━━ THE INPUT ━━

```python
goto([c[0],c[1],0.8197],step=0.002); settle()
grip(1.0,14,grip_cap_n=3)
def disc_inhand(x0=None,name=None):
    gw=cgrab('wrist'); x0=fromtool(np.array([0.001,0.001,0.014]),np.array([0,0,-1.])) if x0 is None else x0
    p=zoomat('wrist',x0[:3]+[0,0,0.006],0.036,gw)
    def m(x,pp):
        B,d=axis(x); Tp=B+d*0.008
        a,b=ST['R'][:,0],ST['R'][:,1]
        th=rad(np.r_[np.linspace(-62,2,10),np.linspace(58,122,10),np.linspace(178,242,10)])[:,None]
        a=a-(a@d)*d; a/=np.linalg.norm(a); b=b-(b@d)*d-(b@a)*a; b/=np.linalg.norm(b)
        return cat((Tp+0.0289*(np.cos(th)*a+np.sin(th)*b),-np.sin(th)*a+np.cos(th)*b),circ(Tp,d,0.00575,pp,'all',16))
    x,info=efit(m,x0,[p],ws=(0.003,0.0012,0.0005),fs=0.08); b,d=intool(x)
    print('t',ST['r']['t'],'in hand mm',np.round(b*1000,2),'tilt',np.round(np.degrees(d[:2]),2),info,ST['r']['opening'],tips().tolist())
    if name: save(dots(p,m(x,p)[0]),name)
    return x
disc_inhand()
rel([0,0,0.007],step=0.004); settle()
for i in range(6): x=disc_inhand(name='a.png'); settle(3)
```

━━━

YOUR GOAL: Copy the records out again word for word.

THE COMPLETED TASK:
```python
goto([c[0],c[1],0.8197],step=0.002); settle()
grip(1.0,14,grip_cap_n=3)
def disc_inhand(x0=None,name=None):
    gw=cgrab('wrist'); x0=fromtool(np.array([0.001,0.001,0.014]),np.array([0,0,-1.])) if x0 is None else x0
    p=zoomat('wrist',x0[:3]+[0,0,0.006],0.036,gw)
    def m(x,pp):
        B,d=axis(x); Tp=B+d*0.008
        a,b=ST['R'][:,0],ST['R'][:,1]
        th=rad(np.r_[np.linspace(-62,2,10),np.linspace(58,122,10),np.linspace(178,242,10)])[:,None]
        a=a-(a@d)*d; a/=np.linalg.norm(a); b=b-(b@d)*d-(b@a)*a; b/=np.linalg.norm(b)
        return cat((Tp+0.0289*(np.cos(th)*a+np.sin(th)*b),-np.sin(th)*a+np.cos(th)*b),circ(Tp,d,0.00575,pp,'all',16))
    x,info=efit(m,x0,[p],ws=(0.003,0.0012,0.0005),fs=0.08); b,d=intool(x)
    print('t',ST['r']['t'],'in hand mm',np.round(b*1000,2),'tilt',np.round(np.degrees(d[:2]),2),info,ST['r']['opening'],tips().tolist())
    if name: save(dots(p,m(x,p)[0]),name)
    return x
disc_inhand()
rel([0,0,0.007],step=0.004); settle()
for i in range(6): x=disc_inhand(name='a.png'); settle(3)
```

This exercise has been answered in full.